Ein Unwetter zieht auf. Die dunklen Regenwolken auf der Leinwand hinter der weißen Wand, dem einzigen Requisit auf weißem Boden (Set Design, Videos: Jocelyn Cottencin), drohen mit Wind und Donner von der Bühne. Nach und nach erscheinen die sechs Tänzerinnen, verteilen sich im Raum. Jede ist für sich. Eine, ganz vorn, stützt gebeugt die Hände auf die Knie und schaut ins Publikum. Die anderen von irgendwo. Lange. Was nun? Was tun? Und sie blicken nach hinten, auf das nahende Unheil.
Die weiße Wand ist Spiegel und Widerpart. Abtasten und ausmessen, was ist, versuchen, was geht. Befindlichkeiten erforschen, sich ihnen stellen, sie aushalten, akzeptieren, sie durchleben einerseits und die mit all den Einschränkungen und Behinderungen verbleibenden Möglichkeiten ent-decken andererseits.

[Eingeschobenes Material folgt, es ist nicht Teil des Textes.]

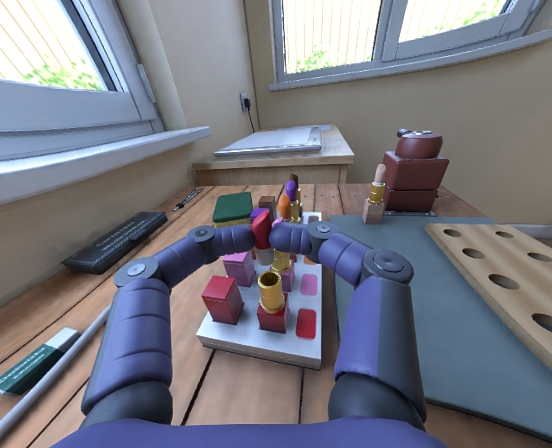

Mit freien Oberkörpern, schutzlos, doch auch sie selbst, performen die sechs Tänzerinnen sechs Reisen durch Gefühle in der Isolation. Begleitet, angetrieben vom Gesang der kanadischen Dirigentin und Sopranistin Barbara Hannigan. Die Komposition von Luigi Nono klingt depressiv, fast traurig. Aus dieser Grundstimmung heraus, verunsichert und ratlos, der Kontakte und der direkten Kommunikation beraubt, zurückgeworfen auf sich selbst und seinen Gefühlen von Vereinsamung, auch Sinnkrise, ausgeliefert, entwickeln die Tänzerinnen individuelle Strategien, mit den emotionalen Konsequenzen der erzwungenen Untätigkeit und der häuslichen Isolation umzugehen.

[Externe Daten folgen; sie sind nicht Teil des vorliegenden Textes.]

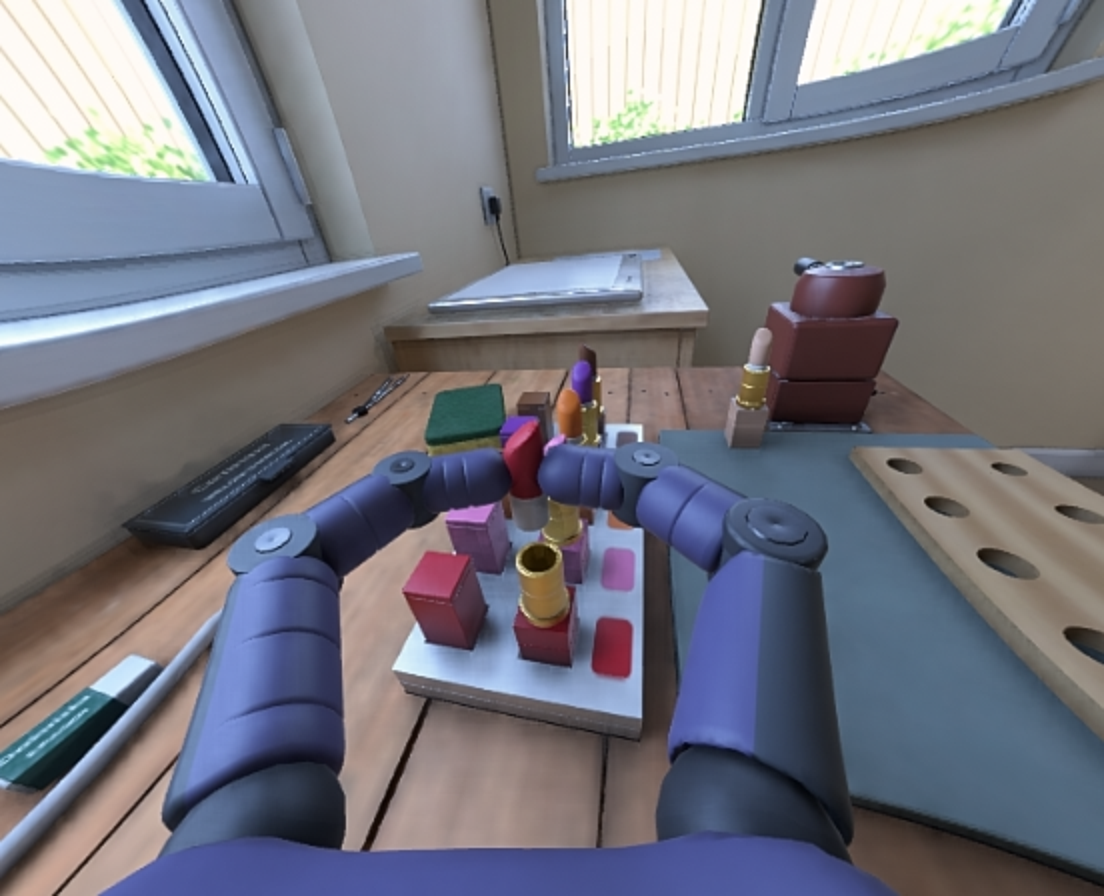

Sie beginnen im Sitzen zu tanzen, das Licht (von Eric Wurtz) geht vom Weißblau ins Orange, sie erfahren, dass Einsamkeit nicht nur sie allein erleben, sie synchronisieren ihre Bewegungen und damit ihre Empfindungen in wechselnden Konstellationen. Und das Unwetter hat sich verzogen, die Wolken reißen auf. An die Wand treten sie mit ihren Füßen einen sie einenden Rhythmus. Individuelle Ausbrüche folgen. Die Anderen beobachten. Eine gibt Anweisungen. So könnte es funktionieren. Sie klinken sich aus, erschließen den Raum, bewegen ihren Körper nach eigenem Rhythmus und mit eigenem Material. Handlungsfähigkeit herstellen.
Immer wilder wird das Treiben. „Yes! I did it!“ Eine offensichtlich Infizierte tanzt niesend weiter, trotzig geradezu. Eine trainiert ihr klassisches Bewegungsmaterial. Eine orangfarbene Jacke wechselt von Frau zu Frau. Kämpferische, aggressive Laute und Moves. „Uah! Wow! Yes!“ Es heizt sich auf. Das Groteske der Emotionen, die die Tänzerinnen bis vor die Tore des Wahnsinns treiben, hat zuweilen auch Belustigendes. Die aus dem Geräusch eines Zip-Verschlusses geborene Fliege, die, schon längst erschlagen, in der Frau ein neues Leben lebt, eine andere miaut, während sie tanzt, oder die von Lautmalereien begleiteten physischen Ausbrüche.
Dunkel dröhnt und wummert der Sound von Olivier Renouf im Crescendo. Drei tanzen, drei schauen zu, bevor sie, erstmals dicht beieinander, hampeln und zappeln. Das Licht wieder tief orange, ein Saxophon krächst, der Tanz der Versprengten in Zeitlupe, dann rasend wild.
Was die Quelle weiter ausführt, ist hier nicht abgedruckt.